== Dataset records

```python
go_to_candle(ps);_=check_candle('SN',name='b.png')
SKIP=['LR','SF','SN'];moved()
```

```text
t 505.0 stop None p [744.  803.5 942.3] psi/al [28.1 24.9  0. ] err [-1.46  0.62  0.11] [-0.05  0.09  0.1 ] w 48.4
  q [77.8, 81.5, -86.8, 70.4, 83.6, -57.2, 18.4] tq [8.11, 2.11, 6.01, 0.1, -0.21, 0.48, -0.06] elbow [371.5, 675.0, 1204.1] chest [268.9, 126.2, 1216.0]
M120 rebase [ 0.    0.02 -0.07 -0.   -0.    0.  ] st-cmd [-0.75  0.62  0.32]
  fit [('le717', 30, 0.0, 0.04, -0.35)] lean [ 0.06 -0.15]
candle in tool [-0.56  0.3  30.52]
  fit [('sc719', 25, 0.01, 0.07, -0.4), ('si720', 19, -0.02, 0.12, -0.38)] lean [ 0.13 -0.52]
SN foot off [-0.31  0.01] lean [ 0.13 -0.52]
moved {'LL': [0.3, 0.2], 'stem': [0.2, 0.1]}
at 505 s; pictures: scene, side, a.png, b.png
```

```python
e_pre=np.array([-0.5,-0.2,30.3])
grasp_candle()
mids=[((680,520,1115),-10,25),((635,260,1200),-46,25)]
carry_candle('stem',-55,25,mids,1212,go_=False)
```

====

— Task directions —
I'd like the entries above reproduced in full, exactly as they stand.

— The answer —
```python
go_to_candle(ps);_=check_candle('SN',name='b.png')
SKIP=['LR','SF','SN'];moved()
```

```text
t 505.0 stop None p [744.  803.5 942.3] psi/al [28.1 24.9  0. ] err [-1.46  0.62  0.11] [-0.05  0.09  0.1 ] w 48.4
  q [77.8, 81.5, -86.8, 70.4, 83.6, -57.2, 18.4] tq [8.11, 2.11, 6.01, 0.1, -0.21, 0.48, -0.06] elbow [371.5, 675.0, 1204.1] chest [268.9, 126.2, 1216.0]
M120 rebase [ 0.    0.02 -0.07 -0.   -0.    0.  ] st-cmd [-0.75  0.62  0.32]
  fit [('le717', 30, 0.0, 0.04, -0.35)] lean [ 0.06 -0.15]
candle in tool [-0.56  0.3  30.52]
  fit [('sc719', 25, 0.01, 0.07, -0.4), ('si720', 19, -0.02, 0.12, -0.38)] lean [ 0.13 -0.52]
SN foot off [-0.31  0.01] lean [ 0.13 -0.52]
moved {'LL': [0.3, 0.2], 'stem': [0.2, 0.1]}
at 505 s; pictures: scene, side, a.png, b.png
```

```python
e_pre=np.array([-0.5,-0.2,30.3])
grasp_candle()
mids=[((680,520,1115),-10,25),((635,260,1200),-46,25)]
carry_candle('stem',-55,25,mids,1212,go_=False)
```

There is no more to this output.